The DEIS cost estimates are in line with projected per-mile costs of building the 178-mile Chuo Shinkansen project, but there are few examples of U.S. public transportation projects involving extensive tunneling with per-mile costs similar to those in Japan; most are more expensive. The costs of building the Chuo Shinkansen itself may escalate as local opposition continues to delay the project.
Cost-Benefit Considerations
Other plans, some requiring federal support, could achieve more modest mobility improvements by less capital-intensive means. For example, a combination of faster-accelerating equipment, higher speed limits inside station approaches, and signal upgrades to allow closer spacing between trains could result in improved trip times and increased capacity on existing lines between Baltimore and Washington at a lower cost. While the time saved for riders from Baltimore to Washington would likely be much less than the 30 to 45 minutes estimated by Northeast Maglev, rail improvements would benefit travelers using intermediate stops, which a maglev line would not. Passenger fares on Amtrak (currently $20 to $50) or commuter rail ($8) would also be lower than tickets on maglev, estimated to cost between $27 and $80 per trip.

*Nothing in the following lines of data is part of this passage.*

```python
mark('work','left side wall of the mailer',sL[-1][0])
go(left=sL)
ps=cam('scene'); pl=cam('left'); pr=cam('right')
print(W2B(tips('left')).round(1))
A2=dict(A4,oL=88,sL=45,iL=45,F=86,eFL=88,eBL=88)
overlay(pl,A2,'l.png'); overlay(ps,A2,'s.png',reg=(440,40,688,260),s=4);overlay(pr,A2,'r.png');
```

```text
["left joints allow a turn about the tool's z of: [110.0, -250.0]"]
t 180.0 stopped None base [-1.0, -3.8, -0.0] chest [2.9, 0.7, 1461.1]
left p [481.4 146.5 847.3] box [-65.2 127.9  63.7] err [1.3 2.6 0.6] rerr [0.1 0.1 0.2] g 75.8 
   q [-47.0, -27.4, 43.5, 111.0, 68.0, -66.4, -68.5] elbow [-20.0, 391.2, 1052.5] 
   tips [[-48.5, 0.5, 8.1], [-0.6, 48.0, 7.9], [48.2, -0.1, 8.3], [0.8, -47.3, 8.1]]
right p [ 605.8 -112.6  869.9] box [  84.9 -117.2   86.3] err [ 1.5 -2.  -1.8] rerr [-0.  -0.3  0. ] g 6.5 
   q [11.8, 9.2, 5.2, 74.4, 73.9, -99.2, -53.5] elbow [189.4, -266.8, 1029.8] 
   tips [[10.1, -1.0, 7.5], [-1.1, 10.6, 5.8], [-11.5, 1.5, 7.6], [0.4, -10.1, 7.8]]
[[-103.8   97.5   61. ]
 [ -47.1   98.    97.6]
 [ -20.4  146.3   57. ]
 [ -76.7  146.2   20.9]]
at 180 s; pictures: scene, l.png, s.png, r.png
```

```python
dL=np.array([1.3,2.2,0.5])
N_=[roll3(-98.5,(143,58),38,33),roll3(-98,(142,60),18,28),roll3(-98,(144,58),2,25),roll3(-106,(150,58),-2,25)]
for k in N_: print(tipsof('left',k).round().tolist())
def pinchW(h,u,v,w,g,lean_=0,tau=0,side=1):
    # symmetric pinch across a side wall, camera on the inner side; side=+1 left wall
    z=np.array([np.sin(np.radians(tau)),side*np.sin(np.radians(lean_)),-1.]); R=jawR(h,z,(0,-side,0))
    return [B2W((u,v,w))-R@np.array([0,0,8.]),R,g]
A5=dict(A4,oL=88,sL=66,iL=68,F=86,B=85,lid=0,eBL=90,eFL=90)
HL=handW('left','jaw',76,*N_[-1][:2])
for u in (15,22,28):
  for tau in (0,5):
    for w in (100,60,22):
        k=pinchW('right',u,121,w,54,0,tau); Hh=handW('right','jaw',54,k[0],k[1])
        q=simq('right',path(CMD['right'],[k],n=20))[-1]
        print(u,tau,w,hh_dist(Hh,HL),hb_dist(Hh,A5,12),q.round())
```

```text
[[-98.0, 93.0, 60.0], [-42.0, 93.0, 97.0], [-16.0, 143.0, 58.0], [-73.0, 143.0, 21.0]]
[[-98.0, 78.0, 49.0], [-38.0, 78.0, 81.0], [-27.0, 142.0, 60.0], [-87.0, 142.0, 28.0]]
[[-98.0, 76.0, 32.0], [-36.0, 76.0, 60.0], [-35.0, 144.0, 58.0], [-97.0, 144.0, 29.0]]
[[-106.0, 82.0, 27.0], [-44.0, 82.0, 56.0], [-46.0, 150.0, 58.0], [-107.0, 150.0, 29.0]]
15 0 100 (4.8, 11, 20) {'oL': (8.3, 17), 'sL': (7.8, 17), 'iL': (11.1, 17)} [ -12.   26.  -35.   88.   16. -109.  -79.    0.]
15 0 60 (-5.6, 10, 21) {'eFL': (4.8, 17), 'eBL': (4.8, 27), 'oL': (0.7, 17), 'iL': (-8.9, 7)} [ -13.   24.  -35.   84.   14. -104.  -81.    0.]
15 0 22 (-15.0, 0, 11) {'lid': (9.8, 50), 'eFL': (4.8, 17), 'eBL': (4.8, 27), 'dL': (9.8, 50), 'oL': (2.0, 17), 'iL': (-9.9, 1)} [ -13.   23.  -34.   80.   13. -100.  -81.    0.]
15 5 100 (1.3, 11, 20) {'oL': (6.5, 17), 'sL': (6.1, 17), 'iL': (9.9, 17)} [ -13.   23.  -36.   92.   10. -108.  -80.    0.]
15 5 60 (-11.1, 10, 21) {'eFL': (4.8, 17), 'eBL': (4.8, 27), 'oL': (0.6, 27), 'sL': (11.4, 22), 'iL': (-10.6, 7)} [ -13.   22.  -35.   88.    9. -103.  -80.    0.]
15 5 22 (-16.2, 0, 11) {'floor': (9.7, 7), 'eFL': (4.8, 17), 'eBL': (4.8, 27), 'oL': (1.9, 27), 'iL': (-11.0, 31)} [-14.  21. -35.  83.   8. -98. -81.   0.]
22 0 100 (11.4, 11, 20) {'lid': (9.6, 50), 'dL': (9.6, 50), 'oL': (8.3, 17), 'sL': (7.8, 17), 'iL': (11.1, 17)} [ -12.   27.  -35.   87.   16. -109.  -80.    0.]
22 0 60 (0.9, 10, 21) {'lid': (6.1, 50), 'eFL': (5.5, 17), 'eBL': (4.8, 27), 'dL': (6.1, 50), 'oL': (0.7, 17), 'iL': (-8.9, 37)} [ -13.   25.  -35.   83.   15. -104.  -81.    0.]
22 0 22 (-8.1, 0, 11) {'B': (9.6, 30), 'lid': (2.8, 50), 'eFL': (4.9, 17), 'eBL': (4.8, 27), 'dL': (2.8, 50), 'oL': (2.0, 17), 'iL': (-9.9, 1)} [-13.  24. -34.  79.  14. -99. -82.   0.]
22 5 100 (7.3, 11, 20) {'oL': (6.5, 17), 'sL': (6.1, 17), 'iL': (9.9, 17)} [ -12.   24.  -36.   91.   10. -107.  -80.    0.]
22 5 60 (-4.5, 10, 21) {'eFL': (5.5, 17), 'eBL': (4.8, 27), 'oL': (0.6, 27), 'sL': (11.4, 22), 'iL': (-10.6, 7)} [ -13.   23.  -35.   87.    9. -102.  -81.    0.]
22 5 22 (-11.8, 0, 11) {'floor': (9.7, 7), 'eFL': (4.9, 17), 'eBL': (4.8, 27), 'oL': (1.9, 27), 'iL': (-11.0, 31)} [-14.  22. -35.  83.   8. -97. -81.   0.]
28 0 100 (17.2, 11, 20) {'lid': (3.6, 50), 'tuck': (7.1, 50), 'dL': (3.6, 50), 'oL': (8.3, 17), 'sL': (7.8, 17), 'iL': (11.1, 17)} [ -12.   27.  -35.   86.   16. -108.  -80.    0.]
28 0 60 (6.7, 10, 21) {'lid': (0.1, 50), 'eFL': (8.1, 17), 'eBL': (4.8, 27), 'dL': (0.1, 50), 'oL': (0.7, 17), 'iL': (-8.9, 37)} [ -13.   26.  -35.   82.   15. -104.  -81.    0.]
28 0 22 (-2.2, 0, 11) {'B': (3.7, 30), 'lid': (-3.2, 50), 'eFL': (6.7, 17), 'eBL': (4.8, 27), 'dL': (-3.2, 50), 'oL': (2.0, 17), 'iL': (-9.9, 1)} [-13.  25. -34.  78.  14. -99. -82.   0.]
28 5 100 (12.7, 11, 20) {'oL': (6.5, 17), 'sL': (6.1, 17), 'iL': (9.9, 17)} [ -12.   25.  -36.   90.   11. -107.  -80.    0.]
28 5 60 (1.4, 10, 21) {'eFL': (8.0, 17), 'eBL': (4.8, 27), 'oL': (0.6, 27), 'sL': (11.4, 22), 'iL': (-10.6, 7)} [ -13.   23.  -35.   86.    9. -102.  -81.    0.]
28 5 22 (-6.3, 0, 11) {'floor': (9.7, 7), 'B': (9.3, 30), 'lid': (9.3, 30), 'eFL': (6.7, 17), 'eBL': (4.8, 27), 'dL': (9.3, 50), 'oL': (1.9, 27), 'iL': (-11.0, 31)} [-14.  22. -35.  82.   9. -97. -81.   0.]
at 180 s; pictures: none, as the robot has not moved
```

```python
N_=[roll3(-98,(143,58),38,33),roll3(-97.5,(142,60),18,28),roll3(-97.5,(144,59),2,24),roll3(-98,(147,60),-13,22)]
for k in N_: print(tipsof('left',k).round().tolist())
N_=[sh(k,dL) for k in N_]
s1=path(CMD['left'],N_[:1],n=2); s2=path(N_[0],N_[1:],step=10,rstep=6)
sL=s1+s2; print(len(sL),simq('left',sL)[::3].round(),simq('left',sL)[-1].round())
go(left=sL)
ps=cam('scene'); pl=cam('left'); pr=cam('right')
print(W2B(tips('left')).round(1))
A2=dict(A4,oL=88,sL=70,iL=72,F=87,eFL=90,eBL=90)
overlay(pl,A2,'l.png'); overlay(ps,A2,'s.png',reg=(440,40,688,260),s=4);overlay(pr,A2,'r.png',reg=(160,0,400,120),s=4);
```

Some observers have asserted that while the Baltimore-Washington segment may not be well-suited for maglev, it is a necessary step toward the establishment of New York-Washington maglev service. There, too, it may be possible to improve speed and capacity of existing infrastructure to a point where investment in maglev may not be as attractive. Northeast Maglev envisions a trip of one hour between Washington and New York; the company has estimated that the full build-out to New York may cost upwards of $100 billion, with the configuration of a New York terminal and the need to tunnel beneath the Hudson River being major factors. Amtrak's plans envision a two-hour, 10-minute trip by conventional trains between Washington and New York; this would be over an hour longer than by maglev, but achievable with far less tunneling and with ancillary benefits to commuter and regional rail travel.
Nothing precludes federal support for conventional rail and maglev simultaneously within the same corridor; one justification for the Chuo Shinkansen project is that the parallel high-speed rail line offers a variety of service patterns and has little excess capacity. However, conditions are not yet as congested on much of the Northeast Corridor, including between Washington and Baltimore.